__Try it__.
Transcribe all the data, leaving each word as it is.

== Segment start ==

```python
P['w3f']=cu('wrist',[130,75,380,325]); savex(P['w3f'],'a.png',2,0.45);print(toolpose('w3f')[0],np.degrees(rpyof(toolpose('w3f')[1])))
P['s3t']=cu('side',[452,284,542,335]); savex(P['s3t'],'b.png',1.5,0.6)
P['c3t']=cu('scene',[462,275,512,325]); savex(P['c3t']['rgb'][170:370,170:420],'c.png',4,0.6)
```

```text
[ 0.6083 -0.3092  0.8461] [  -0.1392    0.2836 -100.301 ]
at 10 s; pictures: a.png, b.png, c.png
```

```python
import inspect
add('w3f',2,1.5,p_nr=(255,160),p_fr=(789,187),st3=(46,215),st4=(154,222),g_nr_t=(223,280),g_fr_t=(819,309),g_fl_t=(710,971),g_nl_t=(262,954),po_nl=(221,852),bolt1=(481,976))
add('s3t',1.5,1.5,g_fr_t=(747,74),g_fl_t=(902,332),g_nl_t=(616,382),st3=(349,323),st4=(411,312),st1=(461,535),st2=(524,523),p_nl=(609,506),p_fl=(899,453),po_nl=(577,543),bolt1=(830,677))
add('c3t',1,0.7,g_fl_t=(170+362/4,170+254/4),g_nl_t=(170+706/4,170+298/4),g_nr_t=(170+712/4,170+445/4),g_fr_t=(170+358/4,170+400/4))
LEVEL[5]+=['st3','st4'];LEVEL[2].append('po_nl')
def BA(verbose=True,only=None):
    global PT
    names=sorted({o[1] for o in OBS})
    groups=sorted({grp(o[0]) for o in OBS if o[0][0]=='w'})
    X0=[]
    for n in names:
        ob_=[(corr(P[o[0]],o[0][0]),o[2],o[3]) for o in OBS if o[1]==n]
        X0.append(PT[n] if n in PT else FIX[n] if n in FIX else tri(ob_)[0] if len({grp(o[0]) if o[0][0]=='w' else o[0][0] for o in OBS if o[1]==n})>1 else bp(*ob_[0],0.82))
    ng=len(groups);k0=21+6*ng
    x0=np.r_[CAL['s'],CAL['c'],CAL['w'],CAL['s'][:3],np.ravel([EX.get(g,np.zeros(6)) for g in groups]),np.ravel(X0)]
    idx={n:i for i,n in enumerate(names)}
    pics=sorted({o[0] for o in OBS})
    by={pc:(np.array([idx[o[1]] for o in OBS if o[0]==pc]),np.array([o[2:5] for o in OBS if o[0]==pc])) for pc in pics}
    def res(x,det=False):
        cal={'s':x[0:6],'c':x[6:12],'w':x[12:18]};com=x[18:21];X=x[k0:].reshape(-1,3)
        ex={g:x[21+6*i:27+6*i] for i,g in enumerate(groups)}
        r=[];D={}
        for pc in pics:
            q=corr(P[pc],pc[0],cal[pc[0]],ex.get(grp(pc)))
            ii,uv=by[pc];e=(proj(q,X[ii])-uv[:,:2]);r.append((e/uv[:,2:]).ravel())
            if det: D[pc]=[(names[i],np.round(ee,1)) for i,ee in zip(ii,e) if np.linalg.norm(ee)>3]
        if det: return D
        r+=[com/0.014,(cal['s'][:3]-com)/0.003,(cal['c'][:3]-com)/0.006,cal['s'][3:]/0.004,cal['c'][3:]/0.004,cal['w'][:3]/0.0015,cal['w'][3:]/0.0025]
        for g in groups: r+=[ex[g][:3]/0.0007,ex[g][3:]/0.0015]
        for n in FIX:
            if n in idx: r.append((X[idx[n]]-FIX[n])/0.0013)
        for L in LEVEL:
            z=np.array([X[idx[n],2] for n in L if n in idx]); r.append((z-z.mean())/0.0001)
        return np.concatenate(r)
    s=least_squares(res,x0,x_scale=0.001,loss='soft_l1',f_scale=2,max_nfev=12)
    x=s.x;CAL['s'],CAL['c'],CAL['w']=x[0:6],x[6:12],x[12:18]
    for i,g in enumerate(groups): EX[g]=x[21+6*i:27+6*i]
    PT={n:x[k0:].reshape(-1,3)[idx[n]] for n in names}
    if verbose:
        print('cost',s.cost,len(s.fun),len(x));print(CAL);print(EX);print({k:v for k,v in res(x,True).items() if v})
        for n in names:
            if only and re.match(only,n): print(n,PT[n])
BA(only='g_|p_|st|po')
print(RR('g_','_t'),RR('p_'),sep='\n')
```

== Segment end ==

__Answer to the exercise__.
```python
P['w3f']=cu('wrist',[130,75,380,325]); savex(P['w3f'],'a.png',2,0.45);print(toolpose('w3f')[0],np.degrees(rpyof(toolpose('w3f')[1])))
P['s3t']=cu('side',[452,284,542,335]); savex(P['s3t'],'b.png',1.5,0.6)
P['c3t']=cu('scene',[462,275,512,325]); savex(P['c3t']['rgb'][170:370,170:420],'c.png',4,0.6)
```

```text
[ 0.6083 -0.3092  0.8461] [  -0.1392    0.2836 -100.301 ]
at 10 s; pictures: a.png, b.png, c.png
```

```python
import inspect
add('w3f',2,1.5,p_nr=(255,160),p_fr=(789,187),st3=(46,215),st4=(154,222),g_nr_t=(223,280),g_fr_t=(819,309),g_fl_t=(710,971),g_nl_t=(262,954),po_nl=(221,852),bolt1=(481,976))
add('s3t',1.5,1.5,g_fr_t=(747,74),g_fl_t=(902,332),g_nl_t=(616,382),st3=(349,323),st4=(411,312),st1=(461,535),st2=(524,523),p_nl=(609,506),p_fl=(899,453),po_nl=(577,543),bolt1=(830,677))
add('c3t',1,0.7,g_fl_t=(170+362/4,170+254/4),g_nl_t=(170+706/4,170+298/4),g_nr_t=(170+712/4,170+445/4),g_fr_t=(170+358/4,170+400/4))
LEVEL[5]+=['st3','st4'];LEVEL[2].append('po_nl')
def BA(verbose=True,only=None):
    global PT
    names=sorted({o[1] for o in OBS})
    groups=sorted({grp(o[0]) for o in OBS if o[0][0]=='w'})
    X0=[]
    for n in names:
        ob_=[(corr(P[o[0]],o[0][0]),o[2],o[3]) for o in OBS if o[1]==n]
        X0.append(PT[n] if n in PT else FIX[n] if n in FIX else tri(ob_)[0] if len({grp(o[0]) if o[0][0]=='w' else o[0][0] for o in OBS if o[1]==n})>1 else bp(*ob_[0],0.82))
    ng=len(groups);k0=21+6*ng
    x0=np.r_[CAL['s'],CAL['c'],CAL['w'],CAL['s'][:3],np.ravel([EX.get(g,np.zeros(6)) for g in groups]),np.ravel(X0)]
    idx={n:i for i,n in enumerate(names)}
    pics=sorted({o[0] for o in OBS})
    by={pc:(np.array([idx[o[1]] for o in OBS if o[0]==pc]),np.array([o[2:5] for o in OBS if o[0]==pc])) for pc in pics}
    def res(x,det=False):
        cal={'s':x[0:6],'c':x[6:12],'w':x[12:18]};com=x[18:21];X=x[k0:].reshape(-1,3)
        ex={g:x[21+6*i:27+6*i] for i,g in enumerate(groups)}
        r=[];D={}
        for pc in pics:
            q=corr(P[pc],pc[0],cal[pc[0]],ex.get(grp(pc)))
            ii,uv=by[pc];e=(proj(q,X[ii])-uv[:,:2]);r.append((e/uv[:,2:]).ravel())
            if det: D[pc]=[(names[i],np.round(ee,1)) for i,ee in zip(ii,e) if np.linalg.norm(ee)>3]
        if det: return D
        r+=[com/0.014,(cal['s'][:3]-com)/0.003,(cal['c'][:3]-com)/0.006,cal['s'][3:]/0.004,cal['c'][3:]/0.004,cal['w'][:3]/0.0015,cal['w'][3:]/0.0025]
        for g in groups: r+=[ex[g][:3]/0.0007,ex[g][3:]/0.0015]
        for n in FIX:
            if n in idx: r.append((X[idx[n]]-FIX[n])/0.0013)
        for L in LEVEL:
            z=np.array([X[idx[n],2] for n in L if n in idx]); r.append((z-z.mean())/0.0001)
        return np.concatenate(r)
    s=least_squares(res,x0,x_scale=0.001,loss='soft_l1',f_scale=2,max_nfev=12)
    x=s.x;CAL['s'],CAL['c'],CAL['w']=x[0:6],x[6:12],x[12:18]
    for i,g in enumerate(groups): EX[g]=x[21+6*i:27+6*i]
    PT={n:x[k0:].reshape(-1,3)[idx[n]] for n in names}
    if verbose:
        print('cost',s.cost,len(s.fun),len(x));print(CAL);print(EX);print({k:v for k,v in res(x,True).items() if v})
        for n in names:
            if only and re.match(only,n): print(n,PT[n])
BA(only='g_|p_|st|po')
print(RR('g_','_t'),RR('p_'),sep='\n')
```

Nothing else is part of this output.